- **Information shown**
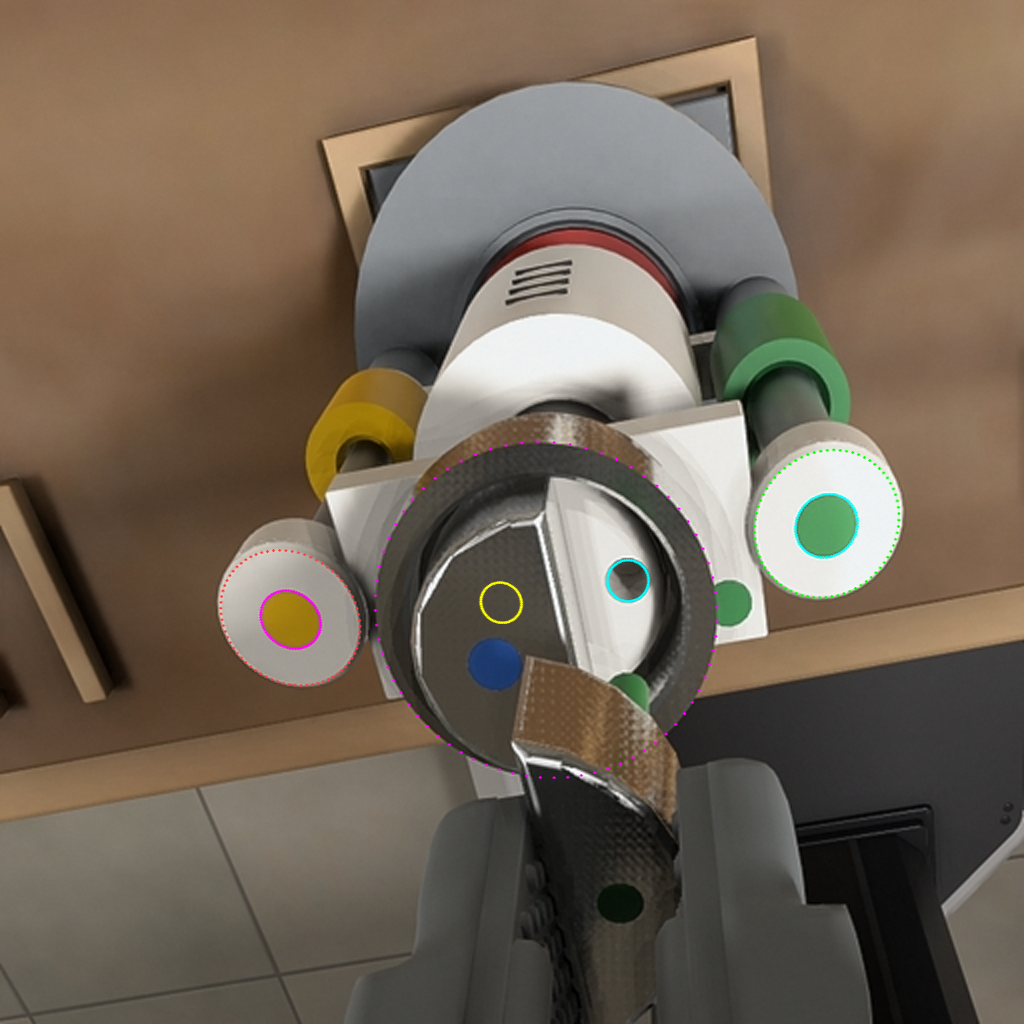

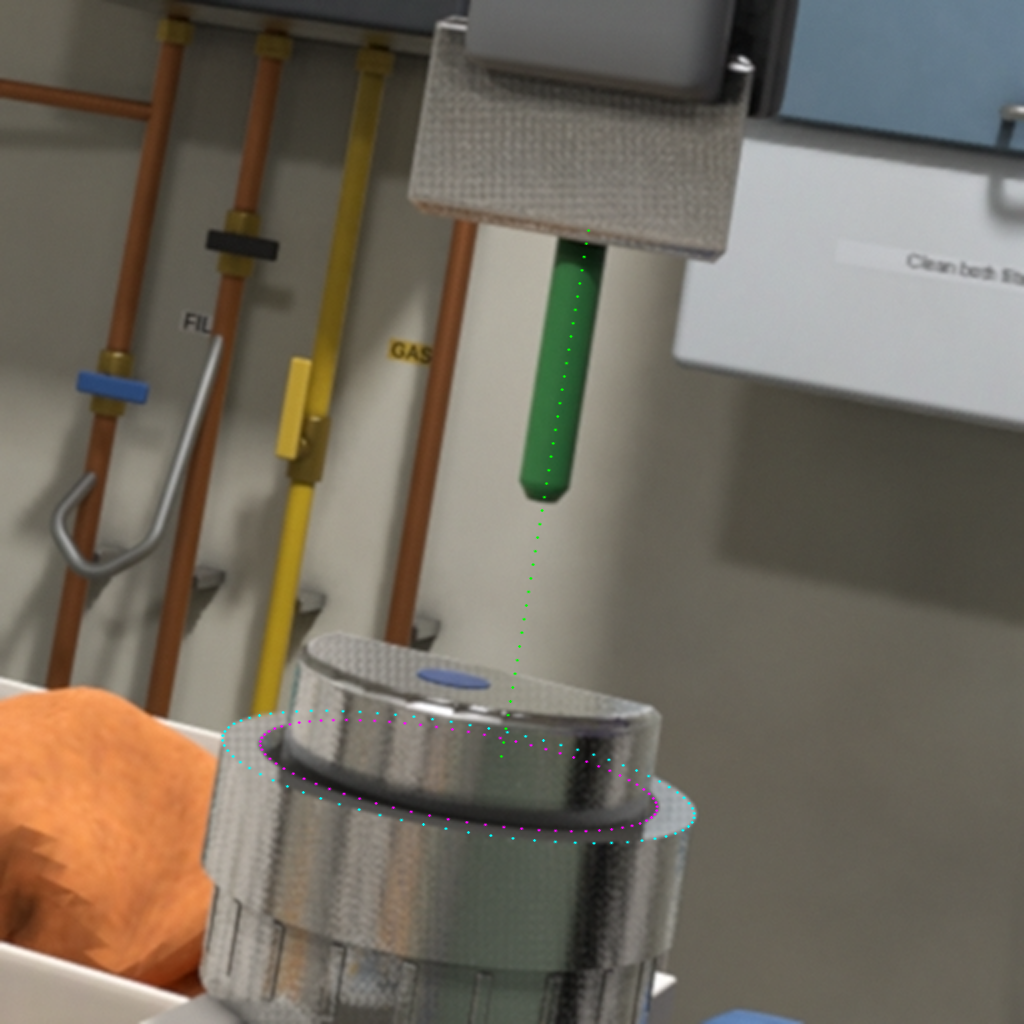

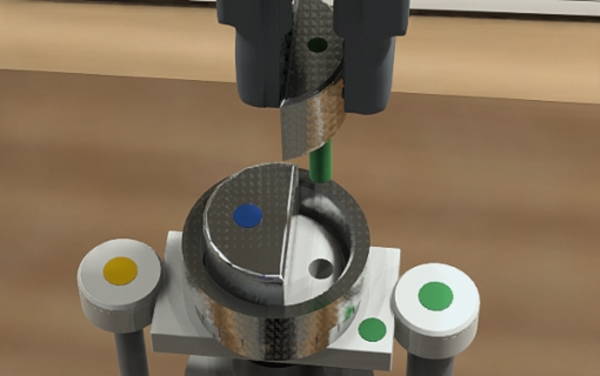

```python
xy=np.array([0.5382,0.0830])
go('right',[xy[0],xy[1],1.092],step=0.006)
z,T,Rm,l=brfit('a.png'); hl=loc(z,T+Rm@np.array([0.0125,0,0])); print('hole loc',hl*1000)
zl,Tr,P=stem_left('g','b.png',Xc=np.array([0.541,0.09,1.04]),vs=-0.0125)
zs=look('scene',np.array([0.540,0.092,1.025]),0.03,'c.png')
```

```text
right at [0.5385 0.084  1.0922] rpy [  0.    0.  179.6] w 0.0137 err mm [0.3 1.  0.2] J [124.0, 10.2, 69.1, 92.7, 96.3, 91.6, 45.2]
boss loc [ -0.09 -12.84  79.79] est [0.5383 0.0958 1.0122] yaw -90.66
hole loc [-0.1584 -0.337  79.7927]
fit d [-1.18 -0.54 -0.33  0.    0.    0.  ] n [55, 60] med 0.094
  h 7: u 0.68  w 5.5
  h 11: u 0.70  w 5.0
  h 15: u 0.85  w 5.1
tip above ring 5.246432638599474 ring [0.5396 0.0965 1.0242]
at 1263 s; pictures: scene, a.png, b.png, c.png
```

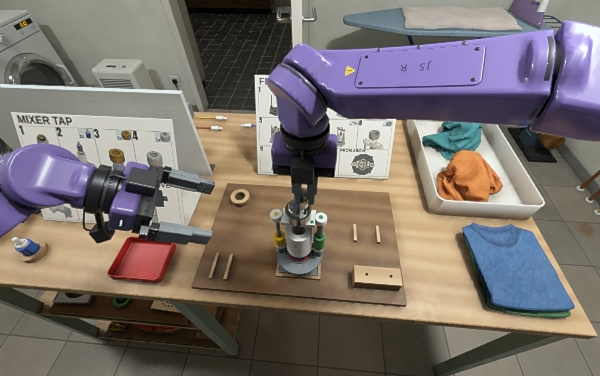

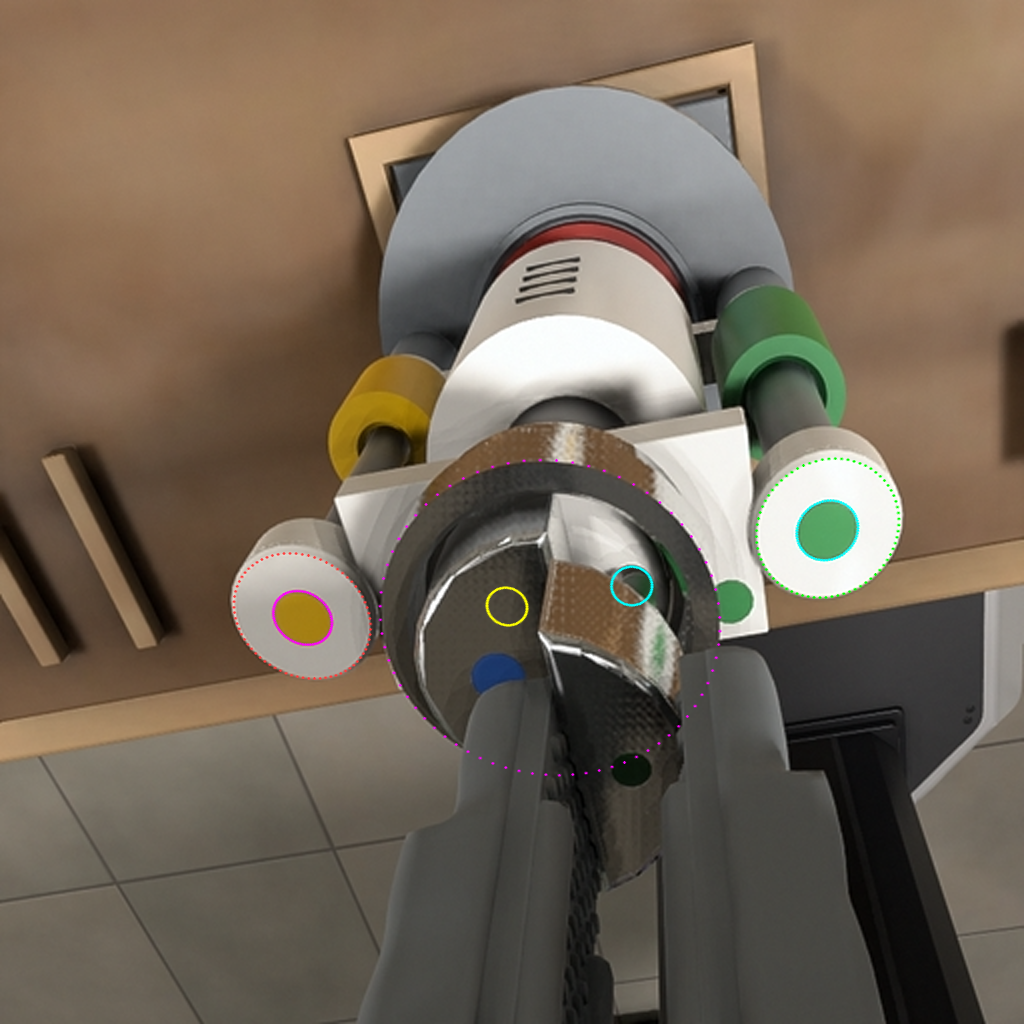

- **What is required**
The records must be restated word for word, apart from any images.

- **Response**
```python
xy=np.array([0.5382,0.0830])
go('right',[xy[0],xy[1],1.092],step=0.006)
z,T,Rm,l=brfit('a.png'); hl=loc(z,T+Rm@np.array([0.0125,0,0])); print('hole loc',hl*1000)
zl,Tr,P=stem_left('g','b.png',Xc=np.array([0.541,0.09,1.04]),vs=-0.0125)
zs=look('scene',np.array([0.540,0.092,1.025]),0.03,'c.png')
```

```text
right at [0.5385 0.084  1.0922] rpy [  0.    0.  179.6] w 0.0137 err mm [0.3 1.  0.2] J [124.0, 10.2, 69.1, 92.7, 96.3, 91.6, 45.2]
boss loc [ -0.09 -12.84  79.79] est [0.5383 0.0958 1.0122] yaw -90.66
hole loc [-0.1584 -0.337  79.7927]
fit d [-1.18 -0.54 -0.33  0.    0.    0.  ] n [55, 60] med 0.094
  h 7: u 0.68  w 5.5
  h 11: u 0.70  w 5.0
  h 15: u 0.85  w 5.1
tip above ring 5.246432638599474 ring [0.5396 0.0965 1.0242]
at 1263 s; pictures: scene, a.png, b.png, c.png
```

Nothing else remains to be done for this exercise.